Question

A motorboat going downstream overcame a raft at a point A; $\tau = 60\min$ later it turned back and after some time the raft was at a distance $l = 6km$ from the point $A$ . Find the flow velocity in $km{h^{ - 1}}$ assuming the duty of the engine to be constant.
$\left( A \right)3km{h^{ - 1}} \\\ \left( B \right)1km{h^{ - 1}} \\\ \left( C \right)5km{h^{ - 1}} \\\ \left( D \right)6km{h^{ - 1}} \\\$

Answer 1

Hint : In order to solve this question, we are going to first analyze the motion of the boat down the stream and its velocity at the various points of the motion, then, by forming the equation of motion for the velocity of the boat and on solving and simplifying the equation, we get the value of ${v_0}$ .

Complete Step By Step Answer:
Let us consider the motion of the boat down the stream as given in the question.

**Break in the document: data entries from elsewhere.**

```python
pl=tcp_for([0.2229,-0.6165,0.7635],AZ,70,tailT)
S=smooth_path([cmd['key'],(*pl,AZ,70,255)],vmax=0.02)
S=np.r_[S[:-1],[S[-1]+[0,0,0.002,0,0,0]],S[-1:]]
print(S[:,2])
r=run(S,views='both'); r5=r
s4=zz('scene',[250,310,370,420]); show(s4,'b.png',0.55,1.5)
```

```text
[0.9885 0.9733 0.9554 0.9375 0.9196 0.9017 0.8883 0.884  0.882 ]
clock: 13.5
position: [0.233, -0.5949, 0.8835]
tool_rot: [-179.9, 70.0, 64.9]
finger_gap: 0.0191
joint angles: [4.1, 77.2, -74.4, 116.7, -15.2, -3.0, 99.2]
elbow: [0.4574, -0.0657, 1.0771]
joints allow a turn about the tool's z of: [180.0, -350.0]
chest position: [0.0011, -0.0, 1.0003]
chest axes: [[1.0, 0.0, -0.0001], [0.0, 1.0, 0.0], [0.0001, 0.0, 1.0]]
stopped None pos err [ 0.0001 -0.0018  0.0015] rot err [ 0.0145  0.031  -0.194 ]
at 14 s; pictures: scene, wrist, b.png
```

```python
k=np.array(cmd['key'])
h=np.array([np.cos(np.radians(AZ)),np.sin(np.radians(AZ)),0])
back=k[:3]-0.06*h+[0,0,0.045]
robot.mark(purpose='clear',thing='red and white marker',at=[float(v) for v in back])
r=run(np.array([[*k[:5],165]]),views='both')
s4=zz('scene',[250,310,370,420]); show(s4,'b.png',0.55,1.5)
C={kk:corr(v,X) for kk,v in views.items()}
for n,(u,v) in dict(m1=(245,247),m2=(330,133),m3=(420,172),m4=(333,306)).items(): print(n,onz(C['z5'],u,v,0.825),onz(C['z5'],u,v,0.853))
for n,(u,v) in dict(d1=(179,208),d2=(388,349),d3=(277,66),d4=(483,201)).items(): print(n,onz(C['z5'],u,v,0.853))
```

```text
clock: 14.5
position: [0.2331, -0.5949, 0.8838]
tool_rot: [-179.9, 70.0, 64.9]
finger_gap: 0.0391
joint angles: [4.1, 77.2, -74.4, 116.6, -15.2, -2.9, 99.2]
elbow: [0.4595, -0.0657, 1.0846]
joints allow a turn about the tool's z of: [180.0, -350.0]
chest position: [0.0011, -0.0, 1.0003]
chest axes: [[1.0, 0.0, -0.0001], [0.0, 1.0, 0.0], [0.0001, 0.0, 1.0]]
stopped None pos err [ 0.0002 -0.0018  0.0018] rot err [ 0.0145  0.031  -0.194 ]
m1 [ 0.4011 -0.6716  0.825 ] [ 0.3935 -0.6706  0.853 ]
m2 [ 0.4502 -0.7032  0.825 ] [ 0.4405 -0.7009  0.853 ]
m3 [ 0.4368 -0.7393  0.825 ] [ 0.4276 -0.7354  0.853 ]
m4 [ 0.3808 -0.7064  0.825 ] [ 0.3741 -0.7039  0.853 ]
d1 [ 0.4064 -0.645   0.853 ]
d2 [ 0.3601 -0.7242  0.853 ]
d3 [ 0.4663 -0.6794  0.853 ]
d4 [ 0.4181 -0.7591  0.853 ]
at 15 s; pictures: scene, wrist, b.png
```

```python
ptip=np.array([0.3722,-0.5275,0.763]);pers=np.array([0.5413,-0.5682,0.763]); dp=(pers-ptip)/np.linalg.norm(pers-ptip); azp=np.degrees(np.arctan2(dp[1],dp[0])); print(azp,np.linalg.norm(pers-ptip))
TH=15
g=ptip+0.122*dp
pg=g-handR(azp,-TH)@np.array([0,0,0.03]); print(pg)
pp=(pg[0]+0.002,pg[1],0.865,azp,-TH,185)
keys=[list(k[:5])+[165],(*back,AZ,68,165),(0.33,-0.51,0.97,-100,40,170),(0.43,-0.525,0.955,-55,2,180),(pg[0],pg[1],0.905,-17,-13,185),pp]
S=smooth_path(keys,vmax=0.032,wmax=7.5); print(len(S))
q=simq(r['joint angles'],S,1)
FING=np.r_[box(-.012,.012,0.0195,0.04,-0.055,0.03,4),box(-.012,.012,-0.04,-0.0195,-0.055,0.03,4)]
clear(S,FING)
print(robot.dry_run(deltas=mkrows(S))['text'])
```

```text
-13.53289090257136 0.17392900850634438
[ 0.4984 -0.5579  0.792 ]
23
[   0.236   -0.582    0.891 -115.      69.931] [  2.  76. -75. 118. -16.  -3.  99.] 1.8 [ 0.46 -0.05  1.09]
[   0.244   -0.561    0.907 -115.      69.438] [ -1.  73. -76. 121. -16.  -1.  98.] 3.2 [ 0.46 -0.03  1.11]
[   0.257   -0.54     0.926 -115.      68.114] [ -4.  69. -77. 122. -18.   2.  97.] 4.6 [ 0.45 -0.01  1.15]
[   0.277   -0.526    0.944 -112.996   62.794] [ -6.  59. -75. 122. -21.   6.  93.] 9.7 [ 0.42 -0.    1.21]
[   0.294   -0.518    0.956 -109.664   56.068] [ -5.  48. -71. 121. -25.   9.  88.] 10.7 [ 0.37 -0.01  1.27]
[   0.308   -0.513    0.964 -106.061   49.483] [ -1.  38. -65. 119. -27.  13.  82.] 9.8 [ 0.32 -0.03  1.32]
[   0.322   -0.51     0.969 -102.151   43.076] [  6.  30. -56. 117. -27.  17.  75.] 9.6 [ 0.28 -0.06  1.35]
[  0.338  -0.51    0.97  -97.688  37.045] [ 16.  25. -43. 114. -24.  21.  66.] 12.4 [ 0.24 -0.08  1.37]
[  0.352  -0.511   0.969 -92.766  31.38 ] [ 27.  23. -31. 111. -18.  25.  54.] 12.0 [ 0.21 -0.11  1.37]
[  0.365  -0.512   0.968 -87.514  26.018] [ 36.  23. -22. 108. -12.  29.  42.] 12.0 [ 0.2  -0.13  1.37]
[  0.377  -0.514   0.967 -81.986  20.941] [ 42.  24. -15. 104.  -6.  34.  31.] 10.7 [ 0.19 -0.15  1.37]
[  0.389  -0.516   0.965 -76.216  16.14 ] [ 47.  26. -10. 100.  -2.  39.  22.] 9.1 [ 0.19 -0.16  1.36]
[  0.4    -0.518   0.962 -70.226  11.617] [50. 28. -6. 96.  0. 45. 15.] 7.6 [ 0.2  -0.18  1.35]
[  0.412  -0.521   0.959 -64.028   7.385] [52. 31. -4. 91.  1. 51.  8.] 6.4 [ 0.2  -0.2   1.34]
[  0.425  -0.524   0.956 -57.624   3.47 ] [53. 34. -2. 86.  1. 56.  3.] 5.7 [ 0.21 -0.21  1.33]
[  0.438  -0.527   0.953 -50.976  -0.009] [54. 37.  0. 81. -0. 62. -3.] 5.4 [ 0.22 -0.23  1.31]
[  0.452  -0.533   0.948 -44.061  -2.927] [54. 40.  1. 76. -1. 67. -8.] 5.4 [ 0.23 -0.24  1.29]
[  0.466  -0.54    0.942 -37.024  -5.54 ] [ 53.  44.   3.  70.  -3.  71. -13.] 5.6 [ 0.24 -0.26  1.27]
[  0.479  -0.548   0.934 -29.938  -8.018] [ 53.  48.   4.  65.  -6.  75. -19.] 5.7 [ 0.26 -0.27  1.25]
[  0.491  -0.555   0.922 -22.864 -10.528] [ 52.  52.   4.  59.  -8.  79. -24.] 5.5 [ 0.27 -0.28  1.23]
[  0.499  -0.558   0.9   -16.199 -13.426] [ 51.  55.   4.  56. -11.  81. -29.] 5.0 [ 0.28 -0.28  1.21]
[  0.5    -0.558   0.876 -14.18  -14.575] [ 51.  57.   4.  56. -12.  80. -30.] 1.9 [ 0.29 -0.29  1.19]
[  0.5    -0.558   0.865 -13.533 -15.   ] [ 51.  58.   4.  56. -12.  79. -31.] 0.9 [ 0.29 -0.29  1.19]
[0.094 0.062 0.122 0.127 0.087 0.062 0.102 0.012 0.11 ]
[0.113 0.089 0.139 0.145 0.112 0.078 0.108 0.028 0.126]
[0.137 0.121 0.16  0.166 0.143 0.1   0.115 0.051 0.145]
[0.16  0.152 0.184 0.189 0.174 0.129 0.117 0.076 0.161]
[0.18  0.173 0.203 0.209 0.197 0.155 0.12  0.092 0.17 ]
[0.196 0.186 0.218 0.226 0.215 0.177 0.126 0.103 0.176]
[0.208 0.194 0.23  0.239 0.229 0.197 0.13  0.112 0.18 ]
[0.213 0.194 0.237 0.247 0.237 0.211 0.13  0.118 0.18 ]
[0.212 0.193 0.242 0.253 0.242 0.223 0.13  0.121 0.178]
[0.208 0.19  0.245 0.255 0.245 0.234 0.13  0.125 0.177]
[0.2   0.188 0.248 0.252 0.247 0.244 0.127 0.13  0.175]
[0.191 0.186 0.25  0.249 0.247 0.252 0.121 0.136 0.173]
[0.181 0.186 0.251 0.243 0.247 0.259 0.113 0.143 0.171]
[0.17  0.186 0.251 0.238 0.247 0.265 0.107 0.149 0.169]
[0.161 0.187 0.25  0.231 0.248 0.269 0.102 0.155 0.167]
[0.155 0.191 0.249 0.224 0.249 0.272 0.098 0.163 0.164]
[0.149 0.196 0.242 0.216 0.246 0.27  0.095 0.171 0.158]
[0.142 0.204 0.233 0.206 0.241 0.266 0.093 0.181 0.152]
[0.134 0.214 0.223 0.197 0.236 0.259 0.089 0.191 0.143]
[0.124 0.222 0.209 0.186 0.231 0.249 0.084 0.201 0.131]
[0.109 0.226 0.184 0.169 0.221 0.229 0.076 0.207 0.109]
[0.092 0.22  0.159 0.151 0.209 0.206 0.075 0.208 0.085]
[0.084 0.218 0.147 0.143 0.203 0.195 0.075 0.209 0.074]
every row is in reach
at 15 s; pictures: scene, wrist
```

The figure that can be drawn for the motion is

Let us consider ${v_0}$ to be the stream velocity and the velocity of the boat with respect to the water be $v'$ . Here the boat reached at a point B while going downstream with the velocity $\left( {{v_0} + v'} \right)$ and then returned with the velocity $\left( {v' - {v_0}} \right)$ and then, the raft passed the point C.
Let the time taken by the raft to reach the point from A to C be $t$ , for the time the boat reaches first from the point A to the point B and then from the point B to C.
Therefore, the equation formed by the velocities be
$\dfrac{1}{{{v_0}}} = \tau + \dfrac{{\left( {{v_0} + v'} \right)\tau - 1}}{{\left( {v' - {v_0}} \right)}}$
On solving this equation for the value of ${v_0}$
Thus, we get
${v_0} = \dfrac{1}{{2\tau }}$
Now, putting the value of $\tau$ , we get
${v_0} = 3km{h^{ - 1}}$

Note :
In downstream motion, the speed of the boat is equal to the sum of the speed of boat in still water and the speed of river water while in the upstream motion, the speed of the boat is equal to the difference of the speed of boat in still water and the speed of river water.